We pulled together 2025 to 2026 data on every major cost category (hospital delivery, gear, diapers, formula, childcare, insurance, and the sneaky expenses nobody tells you about) to give you an honest picture. Not a scare piece. Not a “babies are cheap!” fantasy. Just the real numbers so you can plan. Already expecting? Our Baby Due Date Calculator can help you pin down your timeline.
Hospital delivery: the first big bill
Let's start with the event itself. Hospital delivery costs vary enormously depending on whether you have insurance, what type of delivery you have, and where you live.
Vaginal Delivery
Total billed: ~$15,700
With insurance (OOP): ~$2,563
Without insurance: $18,000 to $32,000
C-Section
Total billed: ~$29,000
With insurance (OOP): ~$3,071
Without insurance: $32,000 to $51,000
A couple of things to note here. The “total billed” amount is what the hospital charges your insurance, not what you pay. With employer-sponsored insurance, your out-of-pocket cost is typically $2,500 to $3,100 for the delivery itself. Add in prenatal visits, lab work, and ultrasounds throughout pregnancy, and most insured families spend $4,000 to $6,000 total.

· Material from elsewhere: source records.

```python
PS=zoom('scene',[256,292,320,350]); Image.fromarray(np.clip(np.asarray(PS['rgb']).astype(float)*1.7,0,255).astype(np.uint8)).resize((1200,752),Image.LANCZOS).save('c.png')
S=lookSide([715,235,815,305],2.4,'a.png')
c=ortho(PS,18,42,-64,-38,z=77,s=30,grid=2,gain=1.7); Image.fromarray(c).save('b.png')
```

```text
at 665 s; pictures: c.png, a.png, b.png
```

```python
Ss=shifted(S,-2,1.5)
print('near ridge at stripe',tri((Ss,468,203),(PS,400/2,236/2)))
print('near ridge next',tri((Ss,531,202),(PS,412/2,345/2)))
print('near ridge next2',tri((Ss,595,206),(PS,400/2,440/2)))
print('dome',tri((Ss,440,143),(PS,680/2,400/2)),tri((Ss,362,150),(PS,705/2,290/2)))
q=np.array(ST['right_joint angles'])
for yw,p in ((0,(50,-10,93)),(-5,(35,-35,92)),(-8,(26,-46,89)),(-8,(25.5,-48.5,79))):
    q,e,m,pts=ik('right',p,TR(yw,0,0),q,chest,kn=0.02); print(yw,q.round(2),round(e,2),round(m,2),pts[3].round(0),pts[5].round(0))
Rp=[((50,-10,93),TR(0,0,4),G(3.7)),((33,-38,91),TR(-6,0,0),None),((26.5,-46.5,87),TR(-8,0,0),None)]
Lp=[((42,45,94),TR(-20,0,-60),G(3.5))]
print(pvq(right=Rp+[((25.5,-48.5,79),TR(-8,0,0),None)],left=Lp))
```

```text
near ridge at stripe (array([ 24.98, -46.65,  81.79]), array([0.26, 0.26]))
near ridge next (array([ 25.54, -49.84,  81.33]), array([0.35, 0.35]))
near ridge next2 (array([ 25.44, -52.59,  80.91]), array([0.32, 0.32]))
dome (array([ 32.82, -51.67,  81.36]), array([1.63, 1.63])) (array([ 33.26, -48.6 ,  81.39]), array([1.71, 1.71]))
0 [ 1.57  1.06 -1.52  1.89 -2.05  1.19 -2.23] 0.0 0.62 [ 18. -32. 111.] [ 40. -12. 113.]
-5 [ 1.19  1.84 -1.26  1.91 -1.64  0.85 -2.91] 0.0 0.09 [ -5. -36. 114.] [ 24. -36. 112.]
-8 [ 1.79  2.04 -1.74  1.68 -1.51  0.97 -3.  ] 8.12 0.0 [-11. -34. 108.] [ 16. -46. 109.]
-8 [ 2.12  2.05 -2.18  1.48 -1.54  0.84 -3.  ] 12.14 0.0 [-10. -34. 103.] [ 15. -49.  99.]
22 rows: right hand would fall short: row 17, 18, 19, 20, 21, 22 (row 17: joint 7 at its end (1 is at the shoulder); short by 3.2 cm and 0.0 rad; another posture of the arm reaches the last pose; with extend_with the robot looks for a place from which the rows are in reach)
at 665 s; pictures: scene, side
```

Without insurance, you're looking at the full sticker price. However, most hospitals offer financial assistance programs and payment plans for uninsured patients, and many will negotiate the bill down 30 to 50% if you ask. Medicaid covers delivery costs for families who qualify, and it covers nearly half of all births in the United States.
Geography matters too. Delivering in Michigan might cost $9,400 total, while the same delivery in New York could top $25,000.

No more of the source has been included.